As conservative forces continue to preoccupy themselves with Islam, banning veils, prohibiting the construction of mosques with minarets, inanely demanding whether French citizens might be eating halal without knowing it; Muslims, who have become something of a significant voting demographic, have demonstrated that they will likely vote far-left in the upcoming election, as M’hammed Henniche, head of the  Union of Muslim Associations of Seine-Saint-Denis (UAM 93), stated in an interview by Al-Jazeera. Questions of what constitutes French identity, of whether a cultural construct ought to be such a significant policy issue, are (finally) being drawn to their logical ends: France, like almost every other Western neoliberal democracy, is more and more becoming a nation of immigrants; ideology, and not ethnicity, is becoming a better measure of national cultural identity.

This does not bode well, however, for a nation which guarded its pride, all but effaced in the light of World War II, on the patriarchal patriotism of Charles de Gaulle. The resulting friction between nostalgia for a powerful and influential (white) France which never was precisely as it is remembered, and the realities of the 21st century, is, as Oliver Guez develops in his brilliant Op-Ed, “an old nation that increasingly cultivates the temptation to be an island unto itself.” Rather than following through with its membership in the Eurozone and its relatively-privileged economic status, certain French politicians bemoan the waves of immigration, particularly of Roma (you might know them as “gypsies”) and other undesirables, and avoid the economic realities—unemployment, the collapse of social services—plaguing the PIGS countries. The past few years under Sarkozy, and Hollande is quite insistent upon underscoring this, have been plagued with austerity and job losses, while discourse has focused on cultural questions of identity, giving rise to the ambiguously nationalistic (and frankly terrifying) rhetoric which seems more and more acceptable among European politicians.

Once dubbed the bling-bling president for his flashy manners (after all, his [third] wife is Carla Bruni), Sarkozy seems to be the embodiment of a crassness about contemporary conservativism which simultaneously derives its power from fear and hatred of the Other and which elicits a certain disgust among most reasonable individuals. Indeed, the 21st century conservative fosters a sense of safety and comfort in what is known, in “taking care of our own” instead of reaching out in times of distress—this can be seen everywhere from Paul Ryan’s calling for absurd slashing of social programs (why help those others, those poor?) to France putting aside its international role (recall: it holds a permanent seat on the UN Security Council). What fascinates this reporter, however, is how conservatives garner the support of the have-nots: those who do not benefit from the current system but nonetheless vote to continue it simply for fear of the new. What is even more interesting is that the “familiar” often turns out to be a nonexistent past (a homogenous and patriotic France, or a ruggedly individualistic US) while the “different” turns out to be closer to real history (France as, ideally, nation where every colonial subject was to have the same rights as a white French citizen, or the US as a land where widespread social programs and 90% tax on the rich led to the Pax Americana).
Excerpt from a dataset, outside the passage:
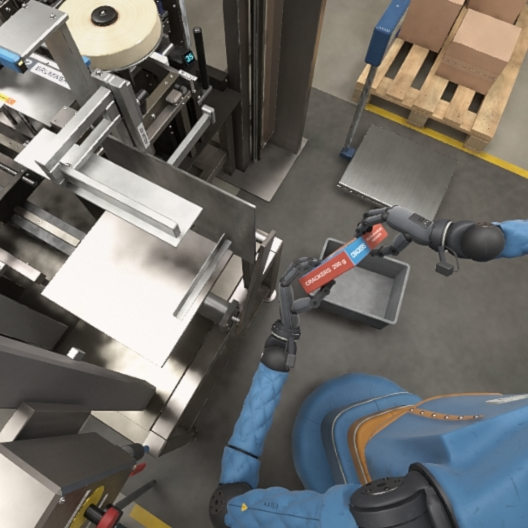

This parallax, or propagandistic subterfuge, might serve as an apt warning: we might do well to remember that “radical,” as in politically radical and far-left, has it’s etymology from the Latin radix, meaning root: let us go back to the roots, for the great irony of the 21st century may very well be that politically-savvy French Muslims may prove to be better inheritors of France’s revolutionary tradition than mainstream white conservatives demonizing them.